Don’t AMD’s software team just reskin other products?

1 Like

That’s a yes for “StoreMI” from Enmotus & the FuzeDrive guys (another bag of buggy hurt I wanted to check on*, but I should make a dedicated thread for that since it has 100 % nothing to do with this).

*Used FuzeDrive about a year ago, a motherboard UEFI update killed their driver, took a while until that had been figured out and I have yet to check if that old FuzeDrive volume can be accessed or if it was destroyed (I was extremely pissed then since there was the subtext in the messages from their support that I could have never used their product in a way I had described, meaning I must have had cracked it or done something else to it).

But I don’t think the classical chipset RAID software stuff is coming from an external team. If so then AMD’s QC people that review the stuff coming in should be fired (I don’t even mean that sarcastically).

2 Likes

The b550 thing was pure speculation on my part based on your claim it works better with b550.
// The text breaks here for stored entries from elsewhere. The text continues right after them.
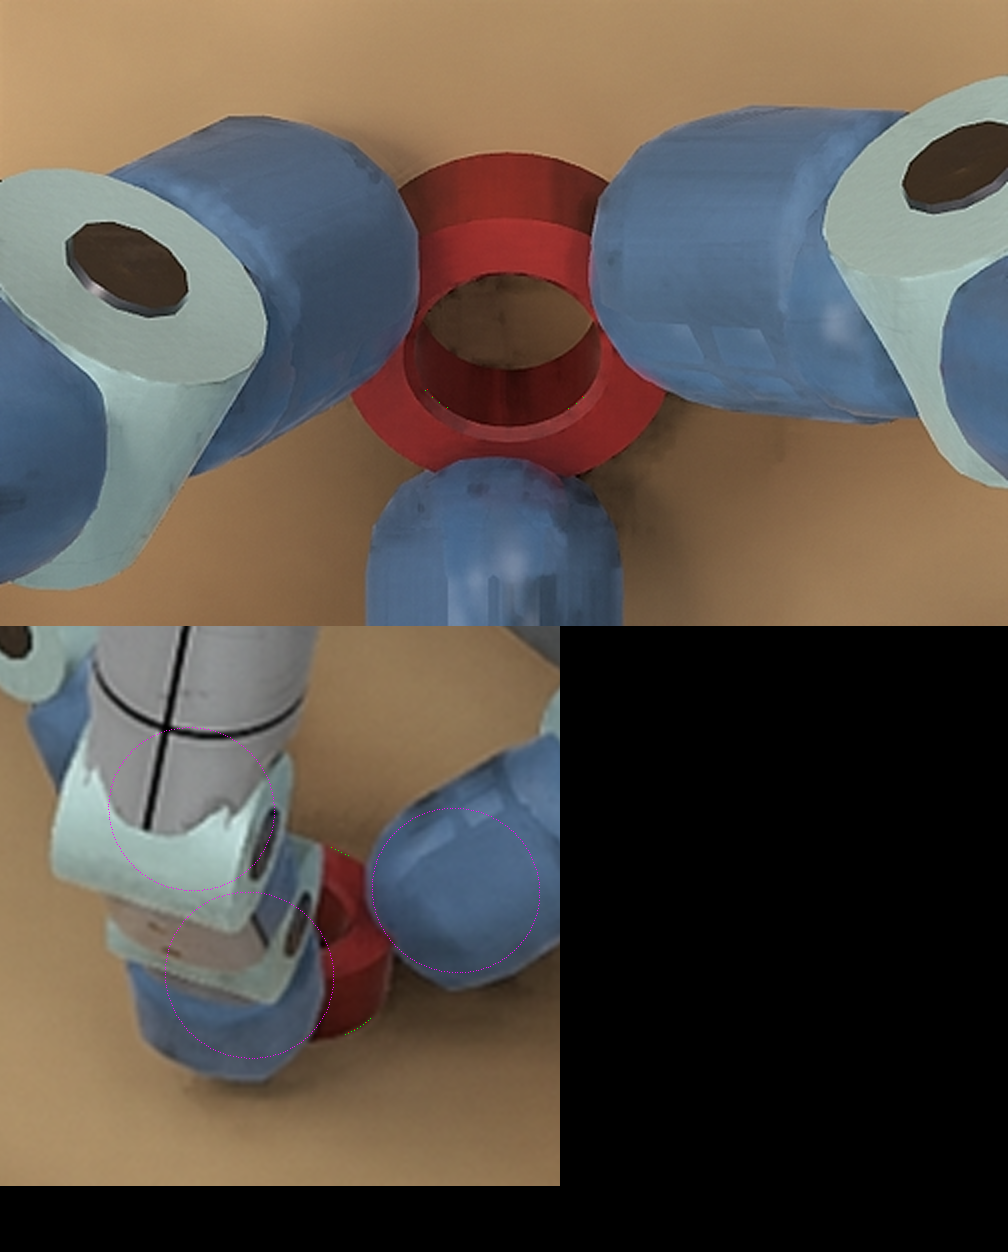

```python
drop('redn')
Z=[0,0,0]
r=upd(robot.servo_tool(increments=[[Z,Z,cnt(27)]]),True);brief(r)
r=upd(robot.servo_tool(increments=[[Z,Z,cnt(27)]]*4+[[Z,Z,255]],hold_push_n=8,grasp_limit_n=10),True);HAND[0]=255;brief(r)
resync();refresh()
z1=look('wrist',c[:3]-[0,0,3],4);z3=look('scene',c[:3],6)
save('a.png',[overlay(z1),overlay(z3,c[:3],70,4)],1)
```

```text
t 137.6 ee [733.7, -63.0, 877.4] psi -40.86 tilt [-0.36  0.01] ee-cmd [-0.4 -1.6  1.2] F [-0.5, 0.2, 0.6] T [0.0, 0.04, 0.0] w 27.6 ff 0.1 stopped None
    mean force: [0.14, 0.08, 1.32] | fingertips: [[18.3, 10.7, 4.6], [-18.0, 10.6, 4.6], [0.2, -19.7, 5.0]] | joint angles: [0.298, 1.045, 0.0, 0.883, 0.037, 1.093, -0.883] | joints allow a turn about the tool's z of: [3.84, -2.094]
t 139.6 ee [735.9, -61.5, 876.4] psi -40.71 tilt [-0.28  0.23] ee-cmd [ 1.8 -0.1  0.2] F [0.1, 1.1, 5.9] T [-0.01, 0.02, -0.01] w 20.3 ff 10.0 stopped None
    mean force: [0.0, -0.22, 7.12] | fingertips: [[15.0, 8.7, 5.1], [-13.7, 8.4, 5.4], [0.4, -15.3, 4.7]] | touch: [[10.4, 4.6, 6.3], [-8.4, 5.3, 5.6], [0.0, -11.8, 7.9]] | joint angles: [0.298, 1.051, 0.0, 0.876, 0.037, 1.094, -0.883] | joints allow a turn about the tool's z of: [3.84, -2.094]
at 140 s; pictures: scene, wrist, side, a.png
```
But the 64k stripe size right there highlights why your 4k write figures are so bad.

If you’re writing 4k at a time, a whole 64k block needs to be read, modified and written out for only 4k of it to be changed.

i.e., every time you do a 4k write, you’re not doing that. You’re reading 64k, modifying it and writing 64k out - because the RAID won’t write out 4k directly. It’s working in 64k blocks.

So that’s 128k (64k read, 64k write) of IO at the drive level for a simple 4k write.